İster siyasette, ister sporda, ister dînî anlayışta…
Siyasî liderlere hakaret, küfür, aşağılayıcı ifadelerden kaçınmalı..
Eleştirebilirsin, sevmeye bilirsin hatta nefret bile edebilirsin, ama küfretmenin, hakaret etmenin insanî bir davranış olmadığının idrakinde olmak gerek..
Sen onun sevdiği liderine küfredersen, o da senin sevdiğin liderine küfreder..
Nasıl ki;
Sevdiği liderine küfredilmesini hazmedemiyorsa bir kişi, bir başkasının da sevdiği lidere küfredilmesini hazmedemiyeceğini bilmesi gerek…
Sporda da durum aynı..
Bakıyorum da aklı başında diye bildigimiz kişiler, taraftarı olmadığı takımın futbolcusuna, antrenörüne hatta taraftarına hem küfrediyor, hem hakaret ediyor hem de en asağılayıcı ifadelerle karşı takımın taraftarının saldırmasına sebebiyet verebiliyor, bilinçsizce..
Biri birine el kol hareketleriyle alenen hakaret etmeseydi, diğeri de gidip onun burnunu sıkmayacaktı, örneğin..
Aşırı fanatik taraftarların anaşist söylemlerle paylaşım yapmalarını esefle kınıyor, onların daha itidalli davranmalarını öneriyor,
Daha bilinçli taraftar olmalarını umut ediyoruz..

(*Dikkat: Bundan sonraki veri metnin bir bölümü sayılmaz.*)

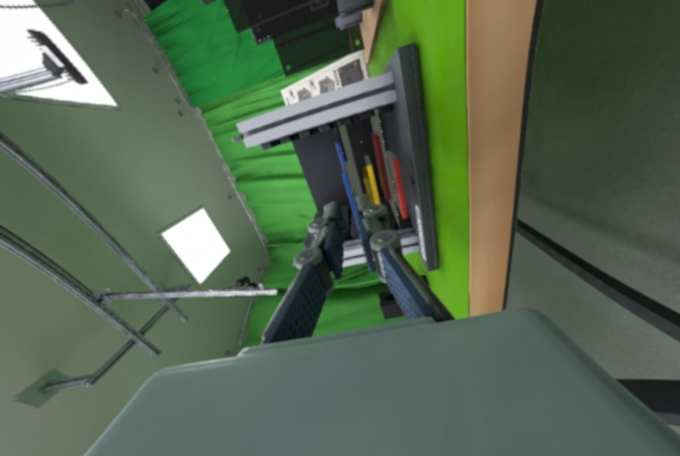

Dînî anlayıslarda da durum aynı..
İslama hakaret eden bir kişiye tepkisiz kalınamayacağı gerçeğini unutmamak gerek..
Sen İslama hakaret edip aşağılayıcı ifadelerle fâsıklığını alanen bildirirsen, öldüğün vakit de rahmet dilenmeyi bekleyemezsin, inançlı kesimden..

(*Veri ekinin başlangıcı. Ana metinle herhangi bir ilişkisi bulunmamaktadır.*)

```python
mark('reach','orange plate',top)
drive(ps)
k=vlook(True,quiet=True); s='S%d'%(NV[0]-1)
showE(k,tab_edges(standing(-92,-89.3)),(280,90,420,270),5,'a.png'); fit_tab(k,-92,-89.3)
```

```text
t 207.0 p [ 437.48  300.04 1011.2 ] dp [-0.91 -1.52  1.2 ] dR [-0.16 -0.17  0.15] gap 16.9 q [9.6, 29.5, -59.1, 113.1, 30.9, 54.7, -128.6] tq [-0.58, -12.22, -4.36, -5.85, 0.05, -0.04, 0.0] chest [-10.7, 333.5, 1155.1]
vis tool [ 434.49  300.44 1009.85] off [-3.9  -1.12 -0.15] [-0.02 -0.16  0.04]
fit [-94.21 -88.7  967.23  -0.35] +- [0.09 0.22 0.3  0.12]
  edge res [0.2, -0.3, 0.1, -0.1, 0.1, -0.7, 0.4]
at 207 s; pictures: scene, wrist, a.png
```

Tıpkı, geçenlerde konser sırasında ölen Volkan Konak gibi..
Şayet Volkan Konak, her demecinde, her konserinde her programında islamı aşağılayıcı ifadelerde bulunmasaydı, içkinin haram olduğunu ifade eden Diyanet Reisini hedef almayıp “kadehimi Diyanet reisinin şerefine kaldırıyorum” demeseydi, eminim ki öldüğünde hiç kimse lanet okumayacaktı..
Yine de günahıyla sevabıyla öldü gitti..
“Allah taksiratını affetsin” diyelim en azından..
Örneğin, Edip Akbayram gibi..
O da solcuydu, o da devrimciydi ama bir kez bile İslama hakaret ettiğine de, alaya aldığına da şahit olmadık..
Muhteşem müziğini icra etti, kimsenin inancına hakaret etmedi..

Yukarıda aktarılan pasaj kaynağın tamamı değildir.